La Maison de l'Europe | 8 mars, journée internationale des droits des femmes : quelles actions en Europe ?

            A l’occasion de la journée internationale des droits des femmes, la Commission a publié une déclaration commune exprimant l’envie d’une égalité entre les femmes et les hommes à tous les niveaux. Bien que l’Union européenne ait instauré plusieurs politiques afin de lutter contre les discriminations liées aux questions de genre, on reconnait qu’il reste encore du chemin à parcourir. Cette déclaration  se tourne particulièrement vers un accès égal au travail, aux postes de haut niveau, à l’éducation, à la protection contre les violences et à une rémunération égale pour un même poste.
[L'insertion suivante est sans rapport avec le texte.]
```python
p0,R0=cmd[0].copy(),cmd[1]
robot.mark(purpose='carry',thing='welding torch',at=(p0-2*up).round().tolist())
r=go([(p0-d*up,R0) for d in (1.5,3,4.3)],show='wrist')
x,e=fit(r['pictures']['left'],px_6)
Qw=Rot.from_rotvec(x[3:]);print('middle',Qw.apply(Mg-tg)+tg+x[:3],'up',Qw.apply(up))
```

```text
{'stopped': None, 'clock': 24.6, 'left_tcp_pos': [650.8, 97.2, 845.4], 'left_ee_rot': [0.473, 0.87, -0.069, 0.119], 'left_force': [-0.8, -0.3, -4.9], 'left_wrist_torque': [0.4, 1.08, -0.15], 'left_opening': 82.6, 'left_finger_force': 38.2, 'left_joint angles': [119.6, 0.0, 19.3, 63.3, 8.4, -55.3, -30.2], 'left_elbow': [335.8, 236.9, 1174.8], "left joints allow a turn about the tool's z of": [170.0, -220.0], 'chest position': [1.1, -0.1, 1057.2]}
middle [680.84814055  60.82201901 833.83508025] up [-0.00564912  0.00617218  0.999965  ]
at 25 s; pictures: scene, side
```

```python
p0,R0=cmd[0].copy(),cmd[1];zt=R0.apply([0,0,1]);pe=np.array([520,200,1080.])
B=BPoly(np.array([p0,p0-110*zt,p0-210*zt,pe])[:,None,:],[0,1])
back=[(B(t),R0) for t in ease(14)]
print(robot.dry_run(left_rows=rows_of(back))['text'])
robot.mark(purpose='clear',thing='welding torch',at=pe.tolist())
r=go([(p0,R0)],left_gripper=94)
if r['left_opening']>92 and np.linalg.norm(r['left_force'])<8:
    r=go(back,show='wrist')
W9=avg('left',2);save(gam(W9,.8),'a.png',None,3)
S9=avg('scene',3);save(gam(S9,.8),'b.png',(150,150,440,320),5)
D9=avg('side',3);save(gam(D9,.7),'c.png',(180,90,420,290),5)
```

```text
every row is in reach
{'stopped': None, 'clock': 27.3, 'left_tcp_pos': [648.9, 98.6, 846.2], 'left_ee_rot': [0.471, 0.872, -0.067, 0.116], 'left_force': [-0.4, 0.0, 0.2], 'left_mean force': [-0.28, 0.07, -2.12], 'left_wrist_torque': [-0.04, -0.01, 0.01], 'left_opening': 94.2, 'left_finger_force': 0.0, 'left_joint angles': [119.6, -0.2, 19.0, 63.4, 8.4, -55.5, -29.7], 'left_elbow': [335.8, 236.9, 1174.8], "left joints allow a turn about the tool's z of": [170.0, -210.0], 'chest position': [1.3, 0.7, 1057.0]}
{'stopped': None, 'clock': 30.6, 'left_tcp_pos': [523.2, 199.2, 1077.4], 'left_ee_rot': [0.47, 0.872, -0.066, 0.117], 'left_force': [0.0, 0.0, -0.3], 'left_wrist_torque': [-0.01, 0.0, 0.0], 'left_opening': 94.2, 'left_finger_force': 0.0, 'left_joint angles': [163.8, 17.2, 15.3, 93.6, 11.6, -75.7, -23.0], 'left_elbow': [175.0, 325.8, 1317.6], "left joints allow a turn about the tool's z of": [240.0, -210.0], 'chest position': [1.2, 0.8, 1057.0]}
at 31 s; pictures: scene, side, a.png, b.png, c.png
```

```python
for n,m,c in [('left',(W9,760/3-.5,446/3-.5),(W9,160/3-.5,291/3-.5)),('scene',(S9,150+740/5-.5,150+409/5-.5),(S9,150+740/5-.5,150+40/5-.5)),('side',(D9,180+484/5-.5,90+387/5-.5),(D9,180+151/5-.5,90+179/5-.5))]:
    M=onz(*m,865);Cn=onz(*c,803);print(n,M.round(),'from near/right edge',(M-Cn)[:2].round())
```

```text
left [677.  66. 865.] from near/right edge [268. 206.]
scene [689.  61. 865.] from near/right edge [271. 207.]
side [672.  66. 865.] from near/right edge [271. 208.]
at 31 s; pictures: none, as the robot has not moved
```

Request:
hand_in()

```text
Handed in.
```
Ce qui, rappelons-le, n’est toujours pas acquis étant donné que les femmes en Europe subissent encore des violences, des abus ou des discriminations. En effet, des postes sont sans cesse créés dans le secteur des TIC, pourtant, seul 16% des postes sont occupés par des femmes. D’autre part, les femmes représentent 21% des titulaires d’un doctorat en informatique. A l’inverse les hommes sont 28% à détenir un doctorat dans les matières liées à l’enseignement au sein de l’Union européenne.

 

Afin de pallier ces inégalités, l’Union européenne a mis en place une législation permettant de concilier le travail et la vie familiale des parents et aidants. Cette initiative législative vise à mieux répartir les responsabilités familiales entre les femmes et les hommes mais aussi à rendre accessible l’entrée des femmes sur le marché du travail. Ce qui sera bénéfique tant pour les entreprises qui disposeront d’un panel de talent plus large, que pour les Etats membres, qui, de par l’employabilité des femmes pourront mieux répondre aux problèmes liés au vieillissement de la population mais aussi d’avoir une économie plus stable. Ainsi l’« Initiative visant à promouvoir l’équilibre entre vie professionnelle et vie privée des parents et aidants qui travaillent » prévoit :

 

  • Un congé pour le second parent (ou père) d’au moins 10 jours et indemnisé.
  • Le congé parental est renforcé : il est remboursé à hauteur et peut être utilisé de manière plus flexible, on peut en disposer jusqu’aux 12 ans de l’enfant.
  • Les  personnes devant s’occuper de parents gravement malades ou dépendants auront la possibilité de prendre des congés indemnisés et des horaires de travail souples.

 

S’ajoute à cela des objectifs communs pour les Etats membres : la lutte contre les discriminations et les licenciements des parents, une utilisation plus paritaire des congés familiaux.

 

            A été également mis en place un plan d'action  qui a pour but d’éradiquer les inégalités de salaires et de travail. Ce plan d’action d’étend sur 8 points à réaliser sur la période 2017-2019 :

 

  1. La première application vise à améliorer l’égalité salariale, par la transparence des salaires, l’amélioration des sanctions et des indemnisations face aux discriminations.
  2. Lutter contre les stéréotypes visant à éliminer certains genres dans l’éducation ou la vie professionnelle.
  3. Briser le plafond de verre et améliorer l’égalité d’accès dans les postes à haut niveau.
  4. Promouvoir l’émancipation économique des femmes en éliminant la pénalisation des obligations familiales.
  5. Eliminer les stéréotypes concernant les compétences, les responsabilités ou encore les efforts des femmes qui entrainent une ségrégation.
  6. Plus de transparence qui  permettra de mieux rendre compte des inégalités entre les femmes et les hommes et de pouvoir, à terme, abolir ces discriminations.
  7. Attirer l’attention sur l’écart des salaires entre les femmes et les hommes afin de sensibiliser les populations à ces inégalités.
  8. Enfin, la commission entend renforcer les partenariats visant à recourir à une pratique non discriminatoire.

 

Ainsi, l’Union européenne souhaite commencer par montrer l’exemple et appliquer ces décisions sur elle-même. On constate qu’en février 2018, 36% des postes de direction au sein de la commission sont occupés par des femmes.

 

D'après la déclaration commune de la Commission européenne.